Вдруг на платформу двое казаков принесли из-за водокачки труп фельдфебеля. Лоб был разбит, и на носу и на рыжеватых усах со свернувшимися темнокрасными сгустками крови тряслось похожее на густой студень серое вещество мозга.
– Партизаны его… – зашептала беженка в манто, подпоясанная бечевкой. – Вершинин… Они…
В коричневых теплушках эшелонов зашевелились и зашептали:
– Партизаны… Партизаны…
Капитан Незеласов вернулся к своему поезду.
У площадки одного вагона стояла беженка в каштановом манто и поспешно спрашивала у солдат:
– Ваш поезд нас не бросит?
– Не мешайте! – сказал ей Незеласов, вдруг возненавидев эту тонконосую женщину. – Нельзя разговаривать!

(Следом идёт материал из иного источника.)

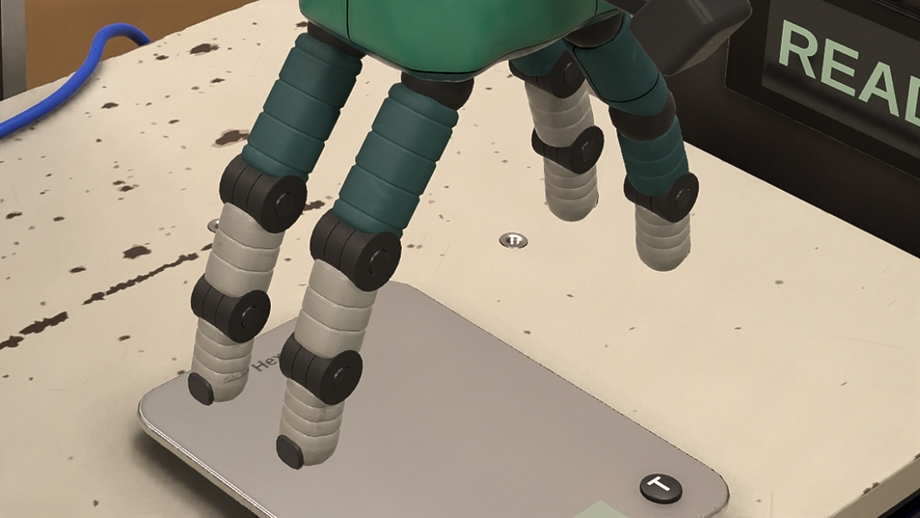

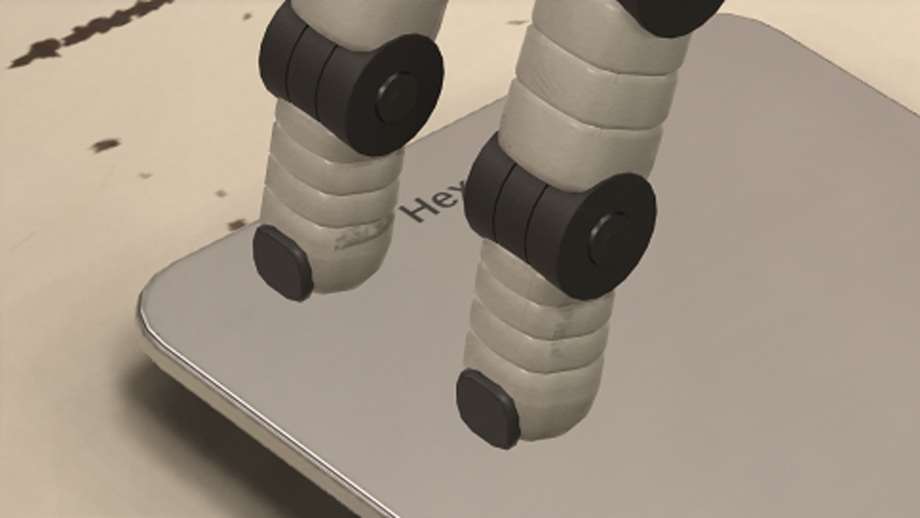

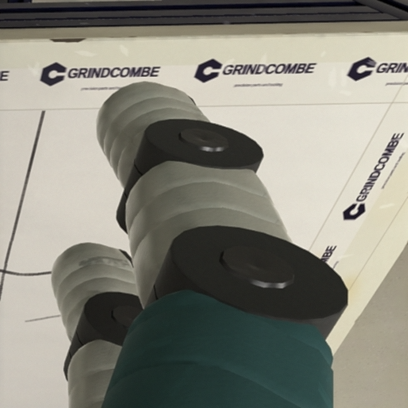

– Они нас вырежут, капитан!.. Вы же знаете!..
Капитан Незеласов, хлопнув дверью, закричал:
– Убирайтесь вы к черту!
Опять принесли телеграмму. Кто-то, неразборчиво и непременно припутывая цифры, приказывал разогнать банды Вершинина, собирающиеся по линии железной дороги. И в конце говорилось о каких-то японцах, итальянцах…
Телеграмма номер двенадцать тысяч пятьсот сорок один, видите!.. Приказ, прапорщик, приказ, говорю… А кто там, кто смеет приказывать? Кто есть?
Добродушный толстый паровоз, облегченно вздыхая, подтащил к перрону шесть вагонов японских солдат. За ним другой. Маленькие чистенькие люди, похожие на желтоголовых птичек, порхали по перрону.
Капитана Незеласова нашел японский офицер в паровозе бронепоезда. Поглаживая кобуру револьвера и чуть шевеля локтями, японец мягко говорил по-русски, стараясь ясно выговаривать букву «р»:
– Я есть пол-рр-лючик Танако Муццо… Тя. Я есть ко-ман-н-тил-л-рр-лован вместе.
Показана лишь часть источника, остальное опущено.